As turbulências políticas atuais apresentam características simultaneamente intrigantes e preocupantes para qualquer observador atento. O fenômeno da polarização política é alimentado, sobretudo, pela imprevisibilidade das ações. A lógica subjacente é bastante direta: quem age de forma imprevisível acaba obrigando os demais atores políticos a cederem para evitar consequências ainda mais danosas. Essa estratégia deriva da chamada “teoria do homem louco”, conceito surgido no contexto da Guerra Fria como tática de dissuasão nuclear. Segundo essa abordagem, líderes considerados irracionais ou imprevisíveis induziriam os adversários ao receio extremo de um confronto direto, estimulando-os a optar por concessões como alternativa mais segura.
A migração dessa lógica para a política doméstica ocorreu gradualmente, mas com impacto devastador. Enquanto no contexto internacional a “teoria do homem louco” operava entre Estados soberanos com capacidade militar equivalente, na política interna ela se traduz em ameaças às próprias instituições democráticas. O “adversário” deixa de ser um país rival e passa a ser o sistema político estabelecido, a imprensa, o Judiciário, a oposição. Donald Trump explorou intensamente essa estratégia, especialmente nas negociações comerciais. Sua administração denuncia contratos sem aviso prévio, estabelece tarifas extravagantes e ameaça com sanções, tudo com o objetivo explícito de gerar um ambiente de incerteza e tensão que possa se desdobrar em negociações.
“Políticos que tentam introduzir alguma pacificação são rotulados de fracos ou traidores”
No Brasil, Lula também adotou elementos dessa tática, embora com características próprias. Sua retórica antielite se manifesta em declarações públicas que desestabilizam mercados, provocam confrontos institucionais e mantêm aliados e adversários em estado de alerta. A imprevisibilidade, neste caso, surge tanto da retórica quanto de decisões de governo que alternam entre moderação e radicalismo. Embora eficaz eleitoralmente, o custo dessa estratégia pode trazer consequências negativas a médio prazo.
Uma vez libertado, é difícil recolocar na garrafa o “gênio da imprevisibilidade”. Políticos que tentam introduzir alguma pacificação são rotulados de fracos ou traidores. Isso gera uma nova dinâmica no poder político, baseada em confrontos irracionais e extremados. A retórica agressiva pode ser autossustentável, sendo adotada não apenas por políticos, mas também pela mídia e por ativistas. O debate público pode exigir um grau mínimo de beligerância explícita para ser considerado relevante. Essas mudanças têm consequências profundas e abrangentes. A confiança nas instituições públicas caiu drasticamente, levando cidadãos, empresas e parceiros internacionais a se prepararem continuamente para cenários de instabilidade e mudanças repentinas. Essa incerteza constante altera profundamente o modo como decisões estratégicas e investimentos são planejados.

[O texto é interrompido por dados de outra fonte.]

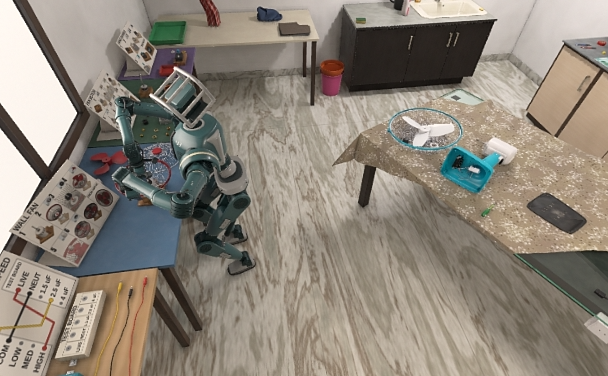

Abordagens equilibradas e moderadas tornaram-se, assim, um passivo eleitoral, invertendo completamente valores tradicionais de governança democrática. O mais perturbador desse cenário é que a imprevisibilidade e a confrontação não são mais casos isolados, mas sim o novo status quo, alterando radicalmente as normas não escritas da democracia e trazendo consequências ainda desconhecidas a longo prazo. Por fim, devemos questionar se este não é um fenômeno estrutural mais profundo, ligado a mudanças na própria arquitetura da política contemporânea. Assim, é fundamental reconhecer que estamos diante não apenas de crises ou rupturas isoladas, mas de uma nova forma de operar politicamente — até que alguém encontre uma maneira de restaurar a previsibilidade e o pragmatismo perdidos.